- Born: August 2, 1902 Sheridan, Oregon, US
- Died: September 5, 1968 (aged 66) San Francisco, California, US
- Resting place: Masonic Cemetery Albany, Oregon
- Occupation: Newspaper publisher
- Spouses: ; Beatrice Walton ​ ​(m. 1931⁠–⁠1947)​ ; Evelyn Zingelman Schwabe ​ ​(m. 1948⁠–⁠1949)​ ; Elizabeth Worthington ​ ​(m. 1950⁠–⁠1959)​
- Children: 3

= Sheldon F. Sackett =

American businessman and journalist

Sheldon F. Sackett (August 2, 1902 – September 5, 1968) was an American businessman, journalist and newspaper publisher. Sackett owned several media properties in Oregon and California, including The World in Coos Bay, KVAN in Portland, and KROW in Oakland. He was responsible for renaming The Coos Bay Times to The World in the 1960s.

==Personal life==
Sackett married Beatrice Walton in Salem in December 1931; they had two children, Marcia and John. Sackett and Walton moved to Coos Bay in 1936 to run The Coos Bay Times. Walton died of cancer in May 1947.

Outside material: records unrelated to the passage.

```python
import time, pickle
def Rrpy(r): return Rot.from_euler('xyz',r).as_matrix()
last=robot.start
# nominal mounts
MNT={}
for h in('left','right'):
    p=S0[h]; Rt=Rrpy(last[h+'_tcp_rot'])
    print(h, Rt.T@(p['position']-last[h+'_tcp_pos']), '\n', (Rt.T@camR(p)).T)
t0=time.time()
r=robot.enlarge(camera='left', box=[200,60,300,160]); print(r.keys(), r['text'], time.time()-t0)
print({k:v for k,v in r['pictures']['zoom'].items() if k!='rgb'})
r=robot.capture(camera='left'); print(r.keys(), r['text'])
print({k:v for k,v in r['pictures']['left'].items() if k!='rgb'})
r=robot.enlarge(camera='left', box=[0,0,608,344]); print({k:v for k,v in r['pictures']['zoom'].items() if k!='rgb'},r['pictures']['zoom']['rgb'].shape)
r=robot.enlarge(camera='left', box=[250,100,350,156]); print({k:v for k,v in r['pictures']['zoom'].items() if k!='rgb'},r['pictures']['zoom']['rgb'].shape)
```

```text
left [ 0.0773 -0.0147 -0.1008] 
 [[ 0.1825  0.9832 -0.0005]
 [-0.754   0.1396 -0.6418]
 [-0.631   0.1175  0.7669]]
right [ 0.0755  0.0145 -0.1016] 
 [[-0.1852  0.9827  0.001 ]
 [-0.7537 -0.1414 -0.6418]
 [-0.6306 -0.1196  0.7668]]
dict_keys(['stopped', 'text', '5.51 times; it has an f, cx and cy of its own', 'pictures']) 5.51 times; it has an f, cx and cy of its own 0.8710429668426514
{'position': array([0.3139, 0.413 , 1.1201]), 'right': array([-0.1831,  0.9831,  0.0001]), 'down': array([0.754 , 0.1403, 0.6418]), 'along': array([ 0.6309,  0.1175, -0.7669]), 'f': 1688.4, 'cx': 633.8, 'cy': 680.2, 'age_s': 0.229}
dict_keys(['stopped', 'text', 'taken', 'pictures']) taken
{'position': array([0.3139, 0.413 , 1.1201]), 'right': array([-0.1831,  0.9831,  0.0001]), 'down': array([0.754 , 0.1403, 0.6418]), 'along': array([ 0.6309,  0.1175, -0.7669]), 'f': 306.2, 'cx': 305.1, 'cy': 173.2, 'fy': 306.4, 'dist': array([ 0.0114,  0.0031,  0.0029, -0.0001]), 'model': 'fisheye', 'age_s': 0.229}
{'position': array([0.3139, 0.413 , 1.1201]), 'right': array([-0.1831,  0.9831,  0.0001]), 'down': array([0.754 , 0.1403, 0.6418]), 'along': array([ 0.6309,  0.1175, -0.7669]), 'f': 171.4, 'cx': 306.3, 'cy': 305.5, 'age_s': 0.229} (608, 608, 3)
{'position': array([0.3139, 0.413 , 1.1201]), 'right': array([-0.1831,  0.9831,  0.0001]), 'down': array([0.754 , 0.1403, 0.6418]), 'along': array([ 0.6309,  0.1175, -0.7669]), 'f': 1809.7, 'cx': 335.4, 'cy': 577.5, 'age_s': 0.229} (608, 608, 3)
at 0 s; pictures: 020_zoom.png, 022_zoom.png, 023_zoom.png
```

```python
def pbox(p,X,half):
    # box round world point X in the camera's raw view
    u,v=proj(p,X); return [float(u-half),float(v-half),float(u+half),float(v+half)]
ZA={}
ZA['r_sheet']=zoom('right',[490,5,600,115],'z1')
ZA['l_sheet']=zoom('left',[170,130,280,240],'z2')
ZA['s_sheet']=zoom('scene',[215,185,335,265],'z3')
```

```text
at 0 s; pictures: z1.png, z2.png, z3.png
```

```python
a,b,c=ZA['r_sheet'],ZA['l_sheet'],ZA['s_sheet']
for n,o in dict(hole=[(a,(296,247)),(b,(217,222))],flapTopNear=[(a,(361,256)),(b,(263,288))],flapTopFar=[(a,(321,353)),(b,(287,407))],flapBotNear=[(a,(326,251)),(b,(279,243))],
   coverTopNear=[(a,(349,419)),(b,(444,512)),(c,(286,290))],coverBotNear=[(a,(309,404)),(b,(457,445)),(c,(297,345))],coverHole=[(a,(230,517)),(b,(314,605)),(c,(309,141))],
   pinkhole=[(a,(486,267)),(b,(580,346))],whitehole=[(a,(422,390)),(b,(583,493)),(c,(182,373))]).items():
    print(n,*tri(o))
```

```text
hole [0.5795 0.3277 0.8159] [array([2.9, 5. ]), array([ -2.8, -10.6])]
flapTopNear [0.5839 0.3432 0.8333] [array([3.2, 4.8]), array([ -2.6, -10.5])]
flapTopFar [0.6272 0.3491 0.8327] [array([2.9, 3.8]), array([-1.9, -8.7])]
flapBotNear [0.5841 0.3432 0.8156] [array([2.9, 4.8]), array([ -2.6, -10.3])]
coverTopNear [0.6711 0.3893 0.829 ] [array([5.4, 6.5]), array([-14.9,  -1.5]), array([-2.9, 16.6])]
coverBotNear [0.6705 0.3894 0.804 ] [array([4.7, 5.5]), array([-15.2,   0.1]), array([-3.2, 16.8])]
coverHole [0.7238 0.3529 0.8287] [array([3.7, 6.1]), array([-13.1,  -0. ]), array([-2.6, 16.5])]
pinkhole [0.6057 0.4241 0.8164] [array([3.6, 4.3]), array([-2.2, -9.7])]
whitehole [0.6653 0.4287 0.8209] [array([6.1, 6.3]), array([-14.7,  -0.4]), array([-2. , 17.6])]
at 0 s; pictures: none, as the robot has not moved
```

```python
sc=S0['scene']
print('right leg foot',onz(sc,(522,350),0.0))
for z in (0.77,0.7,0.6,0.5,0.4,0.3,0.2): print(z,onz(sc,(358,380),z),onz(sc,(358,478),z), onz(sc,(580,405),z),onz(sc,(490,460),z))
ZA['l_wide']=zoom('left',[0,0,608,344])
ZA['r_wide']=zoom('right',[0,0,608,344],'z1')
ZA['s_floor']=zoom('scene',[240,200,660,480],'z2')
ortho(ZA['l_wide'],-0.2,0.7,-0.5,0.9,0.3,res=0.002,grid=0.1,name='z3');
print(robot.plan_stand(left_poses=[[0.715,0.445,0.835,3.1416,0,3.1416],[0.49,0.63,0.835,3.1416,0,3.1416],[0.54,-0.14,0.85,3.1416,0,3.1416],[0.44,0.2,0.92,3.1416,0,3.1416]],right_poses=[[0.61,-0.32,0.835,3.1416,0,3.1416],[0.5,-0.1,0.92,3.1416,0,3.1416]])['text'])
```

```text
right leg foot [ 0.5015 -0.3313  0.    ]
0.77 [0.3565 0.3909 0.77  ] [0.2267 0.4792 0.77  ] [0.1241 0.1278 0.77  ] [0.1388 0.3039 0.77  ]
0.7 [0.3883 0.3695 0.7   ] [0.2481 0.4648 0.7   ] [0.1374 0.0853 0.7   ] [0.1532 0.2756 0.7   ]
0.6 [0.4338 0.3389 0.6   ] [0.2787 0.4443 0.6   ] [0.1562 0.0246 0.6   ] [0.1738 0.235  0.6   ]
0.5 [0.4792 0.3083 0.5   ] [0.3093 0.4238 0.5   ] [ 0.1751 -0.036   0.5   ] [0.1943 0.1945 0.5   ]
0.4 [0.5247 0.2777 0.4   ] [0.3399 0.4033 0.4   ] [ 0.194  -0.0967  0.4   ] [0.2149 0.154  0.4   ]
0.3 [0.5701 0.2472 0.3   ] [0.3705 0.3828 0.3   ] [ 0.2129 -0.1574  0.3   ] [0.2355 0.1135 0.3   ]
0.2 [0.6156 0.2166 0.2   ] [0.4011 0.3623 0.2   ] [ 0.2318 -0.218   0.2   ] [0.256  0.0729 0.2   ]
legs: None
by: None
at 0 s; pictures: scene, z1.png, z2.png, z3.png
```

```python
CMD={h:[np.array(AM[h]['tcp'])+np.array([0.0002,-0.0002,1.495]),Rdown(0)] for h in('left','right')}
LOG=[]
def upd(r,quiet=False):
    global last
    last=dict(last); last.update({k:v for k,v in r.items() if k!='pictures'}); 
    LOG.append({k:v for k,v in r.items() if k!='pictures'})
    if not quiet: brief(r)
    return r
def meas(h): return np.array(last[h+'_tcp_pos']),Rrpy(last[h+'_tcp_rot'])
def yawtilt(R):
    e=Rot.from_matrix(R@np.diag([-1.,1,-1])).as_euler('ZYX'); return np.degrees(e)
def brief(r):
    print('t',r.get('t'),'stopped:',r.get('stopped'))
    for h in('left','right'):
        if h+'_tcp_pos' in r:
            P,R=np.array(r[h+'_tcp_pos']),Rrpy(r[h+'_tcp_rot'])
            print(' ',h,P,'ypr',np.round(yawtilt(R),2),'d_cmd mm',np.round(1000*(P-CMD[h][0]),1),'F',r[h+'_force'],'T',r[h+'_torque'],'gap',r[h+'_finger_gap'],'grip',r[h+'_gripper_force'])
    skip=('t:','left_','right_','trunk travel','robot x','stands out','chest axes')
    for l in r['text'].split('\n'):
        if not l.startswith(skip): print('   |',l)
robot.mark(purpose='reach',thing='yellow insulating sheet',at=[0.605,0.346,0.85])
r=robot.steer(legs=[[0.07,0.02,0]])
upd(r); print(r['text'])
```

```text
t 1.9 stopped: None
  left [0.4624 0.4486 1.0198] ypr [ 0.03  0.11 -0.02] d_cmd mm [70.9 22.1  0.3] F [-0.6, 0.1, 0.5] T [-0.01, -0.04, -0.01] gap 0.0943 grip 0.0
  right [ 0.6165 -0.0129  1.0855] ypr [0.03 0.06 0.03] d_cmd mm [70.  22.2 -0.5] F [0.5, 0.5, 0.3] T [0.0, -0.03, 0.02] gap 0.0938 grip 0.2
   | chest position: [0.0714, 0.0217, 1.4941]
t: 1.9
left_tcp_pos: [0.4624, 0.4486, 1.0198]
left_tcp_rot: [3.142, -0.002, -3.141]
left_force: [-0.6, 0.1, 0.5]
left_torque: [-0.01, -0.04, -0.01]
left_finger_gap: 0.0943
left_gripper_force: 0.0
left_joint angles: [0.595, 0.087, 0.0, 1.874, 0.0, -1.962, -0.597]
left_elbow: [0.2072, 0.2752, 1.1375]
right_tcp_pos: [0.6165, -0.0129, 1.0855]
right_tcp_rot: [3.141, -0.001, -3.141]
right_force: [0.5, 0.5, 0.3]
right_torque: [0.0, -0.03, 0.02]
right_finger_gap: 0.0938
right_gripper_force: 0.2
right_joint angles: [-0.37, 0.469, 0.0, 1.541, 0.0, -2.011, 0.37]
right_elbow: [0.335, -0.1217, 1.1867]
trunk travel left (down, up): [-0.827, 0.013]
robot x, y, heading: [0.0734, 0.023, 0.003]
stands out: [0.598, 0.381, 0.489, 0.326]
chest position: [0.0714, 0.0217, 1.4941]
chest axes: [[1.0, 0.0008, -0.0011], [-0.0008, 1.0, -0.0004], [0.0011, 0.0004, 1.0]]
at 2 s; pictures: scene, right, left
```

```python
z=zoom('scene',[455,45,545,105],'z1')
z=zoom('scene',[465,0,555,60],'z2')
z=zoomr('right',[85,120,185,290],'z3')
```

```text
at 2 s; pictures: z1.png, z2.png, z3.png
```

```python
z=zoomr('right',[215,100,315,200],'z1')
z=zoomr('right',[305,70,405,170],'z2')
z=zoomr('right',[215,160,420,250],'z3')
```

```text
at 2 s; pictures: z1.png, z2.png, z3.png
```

Sackett married Evelyn Schwabe (née Zingelman) on August 2, 1948, at the Swedenborgian Church in San Francisco. The marriage lasted less than a year.

Sackett married Elizabeth Worthington on January 30, 1950, in Piedmont, California. Worthington later sued for divorce, citing Sackett's "extreme cruelty." In the divorce, Worthington sought custody of an 8-year-old son and a portion of Sackett's estimated $3.6 million in properties. She also requested an order to prevent Sackett from selling any more of his properties.

Sacket died September 5, 1968, in San Francisco and is buried at the Albany Masonic Cemetery in Albany, Oregon.

==Business==
In 1928, Sackett and Earl F. Brownlee bought the Salem Statesman Journal. Sackett was managing editor of the paper. Later, he was publisher of The World and continued buying and selling media properties. In December 1944, Sackett was publisher of the Oakland, California-based Olympic Press. That same year, he purchased KROW for $250,000.

In 1947, Sackett bought The Sun in Vancouver, Washington, The Seattle Star, a weekly Portland newspaper, and a million dollar printing plant in Portland. Sackett ran out of money a few months later and subsequently sold the Portland and Seattle papers.

Sackett tried to buy the Los Angeles Daily News for $1,525,000 in 1954 but allegedly could not come up with the money.

In 1959, Sackett reportedly sold KVAN and KROW to Star Broadcasting, Inc. and Don W. Burden of Omaha, Nebraska for $1.9 million.